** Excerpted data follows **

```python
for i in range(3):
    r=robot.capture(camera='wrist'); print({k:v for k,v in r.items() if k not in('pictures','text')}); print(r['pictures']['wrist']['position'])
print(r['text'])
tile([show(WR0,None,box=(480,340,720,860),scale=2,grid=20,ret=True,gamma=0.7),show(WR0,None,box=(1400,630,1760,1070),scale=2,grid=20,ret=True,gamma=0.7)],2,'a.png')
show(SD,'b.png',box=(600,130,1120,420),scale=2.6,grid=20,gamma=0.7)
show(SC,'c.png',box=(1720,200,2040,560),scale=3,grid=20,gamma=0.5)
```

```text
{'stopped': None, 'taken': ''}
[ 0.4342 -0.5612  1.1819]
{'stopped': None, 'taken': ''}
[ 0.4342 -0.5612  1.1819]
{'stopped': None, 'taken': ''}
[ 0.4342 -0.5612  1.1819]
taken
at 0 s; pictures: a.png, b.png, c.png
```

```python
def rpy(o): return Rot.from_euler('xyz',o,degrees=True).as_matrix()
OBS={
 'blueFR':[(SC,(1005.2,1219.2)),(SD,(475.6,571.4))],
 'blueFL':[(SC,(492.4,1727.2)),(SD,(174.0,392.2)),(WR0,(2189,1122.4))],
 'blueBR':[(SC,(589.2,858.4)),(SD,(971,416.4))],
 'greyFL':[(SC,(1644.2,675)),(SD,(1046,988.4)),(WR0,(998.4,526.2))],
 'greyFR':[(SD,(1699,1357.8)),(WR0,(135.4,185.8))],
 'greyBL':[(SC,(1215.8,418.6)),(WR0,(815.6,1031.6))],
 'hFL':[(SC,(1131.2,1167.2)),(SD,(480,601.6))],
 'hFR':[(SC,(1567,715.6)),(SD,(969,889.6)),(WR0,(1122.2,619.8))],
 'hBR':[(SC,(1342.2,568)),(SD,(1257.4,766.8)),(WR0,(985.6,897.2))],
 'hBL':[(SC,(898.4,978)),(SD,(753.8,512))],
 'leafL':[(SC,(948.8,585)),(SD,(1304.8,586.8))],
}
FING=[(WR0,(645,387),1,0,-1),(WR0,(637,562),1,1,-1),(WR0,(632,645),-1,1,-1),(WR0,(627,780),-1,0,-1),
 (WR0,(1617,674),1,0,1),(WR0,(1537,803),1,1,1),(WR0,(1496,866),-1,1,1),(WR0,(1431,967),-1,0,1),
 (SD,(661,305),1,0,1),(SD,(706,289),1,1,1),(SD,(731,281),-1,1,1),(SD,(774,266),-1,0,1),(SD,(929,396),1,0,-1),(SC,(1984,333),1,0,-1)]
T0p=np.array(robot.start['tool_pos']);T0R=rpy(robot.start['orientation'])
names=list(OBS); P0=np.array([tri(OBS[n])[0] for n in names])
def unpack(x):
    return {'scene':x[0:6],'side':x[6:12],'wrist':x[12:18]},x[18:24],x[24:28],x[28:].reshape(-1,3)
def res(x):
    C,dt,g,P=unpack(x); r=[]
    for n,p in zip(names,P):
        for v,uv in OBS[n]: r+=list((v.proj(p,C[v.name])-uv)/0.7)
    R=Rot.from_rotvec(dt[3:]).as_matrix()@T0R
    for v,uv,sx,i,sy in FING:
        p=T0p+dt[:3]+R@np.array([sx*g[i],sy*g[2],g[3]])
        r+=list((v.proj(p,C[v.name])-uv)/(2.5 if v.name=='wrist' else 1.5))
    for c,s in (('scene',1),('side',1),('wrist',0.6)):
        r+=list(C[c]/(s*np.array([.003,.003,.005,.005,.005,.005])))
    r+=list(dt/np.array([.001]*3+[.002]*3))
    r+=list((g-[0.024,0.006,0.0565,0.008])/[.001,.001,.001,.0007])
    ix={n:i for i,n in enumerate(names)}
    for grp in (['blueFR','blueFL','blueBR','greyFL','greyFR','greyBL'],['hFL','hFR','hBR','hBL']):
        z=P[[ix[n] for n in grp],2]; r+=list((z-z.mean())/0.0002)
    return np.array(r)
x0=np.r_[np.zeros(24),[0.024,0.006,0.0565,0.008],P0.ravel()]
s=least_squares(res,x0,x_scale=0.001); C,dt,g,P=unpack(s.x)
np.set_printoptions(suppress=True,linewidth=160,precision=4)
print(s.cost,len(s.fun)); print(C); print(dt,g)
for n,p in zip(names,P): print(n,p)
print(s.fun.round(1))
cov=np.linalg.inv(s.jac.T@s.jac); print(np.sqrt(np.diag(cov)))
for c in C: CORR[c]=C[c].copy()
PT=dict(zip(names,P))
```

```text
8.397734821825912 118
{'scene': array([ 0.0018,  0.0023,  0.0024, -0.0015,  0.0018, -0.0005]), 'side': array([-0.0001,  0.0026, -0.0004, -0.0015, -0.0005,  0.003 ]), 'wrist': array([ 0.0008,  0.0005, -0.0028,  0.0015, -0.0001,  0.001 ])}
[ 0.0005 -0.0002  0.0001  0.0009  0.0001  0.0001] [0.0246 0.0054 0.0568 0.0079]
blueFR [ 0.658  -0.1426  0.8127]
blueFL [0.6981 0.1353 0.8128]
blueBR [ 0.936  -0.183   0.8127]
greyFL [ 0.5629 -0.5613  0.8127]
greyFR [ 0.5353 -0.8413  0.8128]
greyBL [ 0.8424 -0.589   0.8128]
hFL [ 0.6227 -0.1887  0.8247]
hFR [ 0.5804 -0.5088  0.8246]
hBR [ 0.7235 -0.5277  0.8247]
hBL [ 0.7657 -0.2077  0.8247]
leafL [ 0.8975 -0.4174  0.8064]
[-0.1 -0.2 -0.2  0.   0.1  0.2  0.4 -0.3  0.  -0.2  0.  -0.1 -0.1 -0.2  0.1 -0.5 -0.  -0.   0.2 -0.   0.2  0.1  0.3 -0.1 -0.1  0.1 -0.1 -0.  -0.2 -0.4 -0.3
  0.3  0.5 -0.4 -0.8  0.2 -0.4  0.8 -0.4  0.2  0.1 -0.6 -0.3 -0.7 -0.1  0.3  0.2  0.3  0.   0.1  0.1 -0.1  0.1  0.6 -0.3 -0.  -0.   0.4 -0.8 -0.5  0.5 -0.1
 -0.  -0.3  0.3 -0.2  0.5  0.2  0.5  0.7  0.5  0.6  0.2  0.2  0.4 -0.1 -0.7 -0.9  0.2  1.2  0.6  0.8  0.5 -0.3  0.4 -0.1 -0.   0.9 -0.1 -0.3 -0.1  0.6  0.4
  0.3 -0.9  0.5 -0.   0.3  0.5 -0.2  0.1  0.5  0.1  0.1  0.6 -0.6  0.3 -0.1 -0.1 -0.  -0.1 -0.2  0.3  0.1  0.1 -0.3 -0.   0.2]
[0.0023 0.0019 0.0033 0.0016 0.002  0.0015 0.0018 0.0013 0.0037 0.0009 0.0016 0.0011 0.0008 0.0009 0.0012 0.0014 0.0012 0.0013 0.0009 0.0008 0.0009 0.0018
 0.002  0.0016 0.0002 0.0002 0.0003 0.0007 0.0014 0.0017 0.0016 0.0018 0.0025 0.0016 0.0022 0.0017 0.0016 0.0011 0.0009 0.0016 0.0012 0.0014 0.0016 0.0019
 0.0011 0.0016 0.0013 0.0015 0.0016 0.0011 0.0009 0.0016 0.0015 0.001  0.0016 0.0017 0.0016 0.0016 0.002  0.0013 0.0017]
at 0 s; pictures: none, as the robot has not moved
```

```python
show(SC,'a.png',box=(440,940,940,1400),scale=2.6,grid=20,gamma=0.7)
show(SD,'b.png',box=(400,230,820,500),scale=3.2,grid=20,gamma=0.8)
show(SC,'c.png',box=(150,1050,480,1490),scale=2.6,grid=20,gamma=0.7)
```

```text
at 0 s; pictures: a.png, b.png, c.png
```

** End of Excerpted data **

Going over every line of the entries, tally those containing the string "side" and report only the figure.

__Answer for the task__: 3